Я нажала «отбой». Не потому что рассердилась, не потому что не поверила. А потому что в пустой библиотеке стало так тихо, что я вдруг услышала все звуки одновременно — тиканье часов, гул трубы за стеной, скрип половицы под моей ногой, — и каждый из этих звуков означал одно: мир не рухнул, ничего не обвалилось, потолок на месте, стены на месте, книги на полках в алфавитном порядке, — а моя жизнь, которая тоже стояла на полке в алфавитном порядке, аккуратно, по каталогу, — моя жизнь соскользнула и лежит на полу, и страницы разлетелись, и я не знаю, с какой начинать собирать.

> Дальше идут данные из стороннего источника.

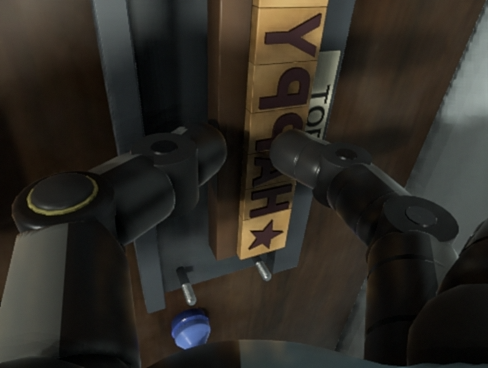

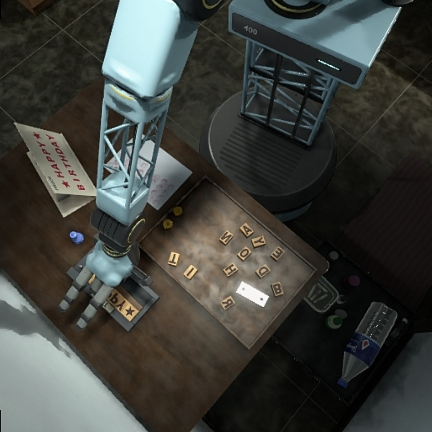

Я нагнулась. Подобрала формуляры, которые рассыпались, когда я задела стол локтем, — подобрала каждый, один за другим, сложила стопкой, выровняла край, положила на стол, придавила степлером. Руки работали сами — привычное движение, двадцать лет одно и то же, собирать, складывать, выравнивать, придавливать, — а внутри всё перекосилось, сместилось, как мебель после землетрясения: вроде стоит, но не на своих местах, и ходить по комнате — опасно, потому что не знаешь, что на тебя свалится.

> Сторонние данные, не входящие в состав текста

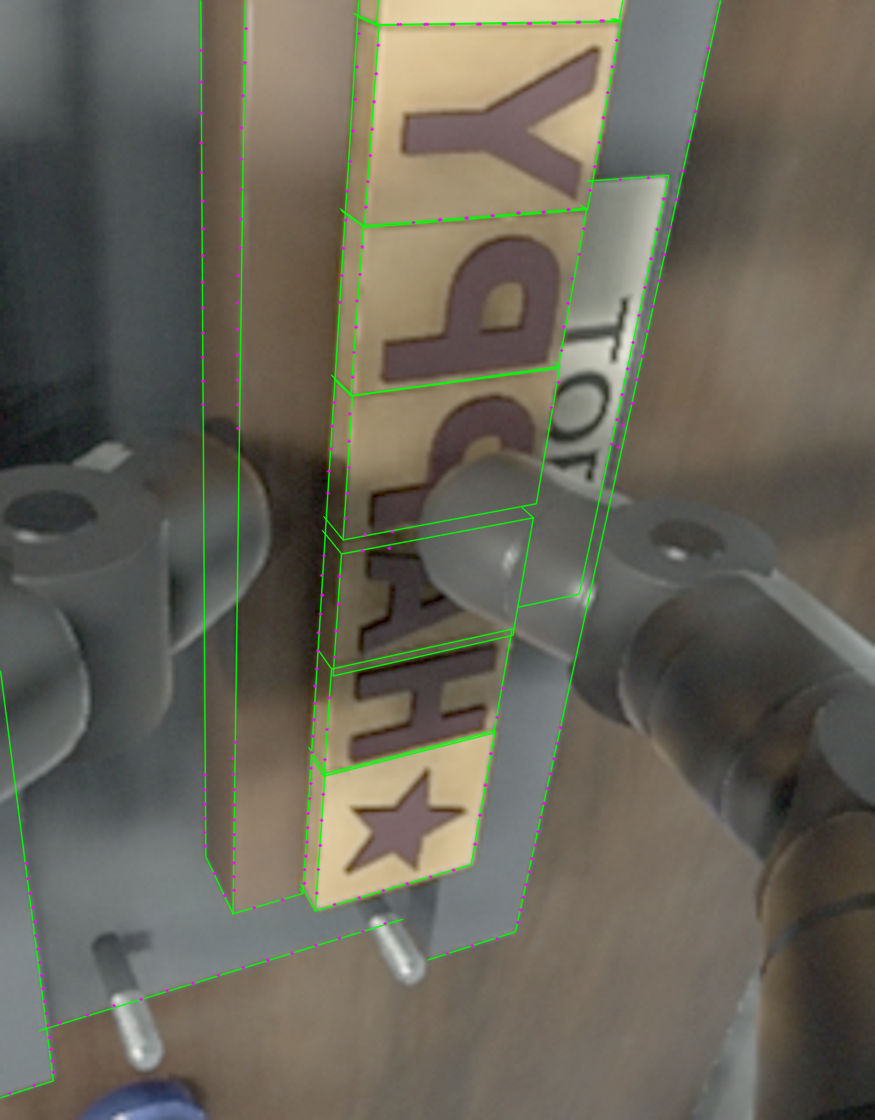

Потом меня затрясло — мелко и часто, как стиральную машину на отжиме, ту, в ванной, которую Олег обещал починить три года назад, а я привыкла к её тряске и даже клала на неё полотенце, чтобы не грохотала; вот и сейчас — мне бы полотенце, чтобы накрыться и не грохотать, но полотенца нет, и я стою посреди библиотеки имени Аксакова, среди чужих книг с чужими историями, в которых жёны узнают о предательстве мужей и делают что-то решительное, красивое, литературное, — а я не делаю ничего, я просто трясусь и думаю о том, что завтра нужно забрать Полину с рисования, а у Матвея самбо, и в холодильнике заканчивается молоко, и отчёт по фонду я так и не дописала.

Она знала про родинку. Про родинку, которую я целовала четырнадцать лет.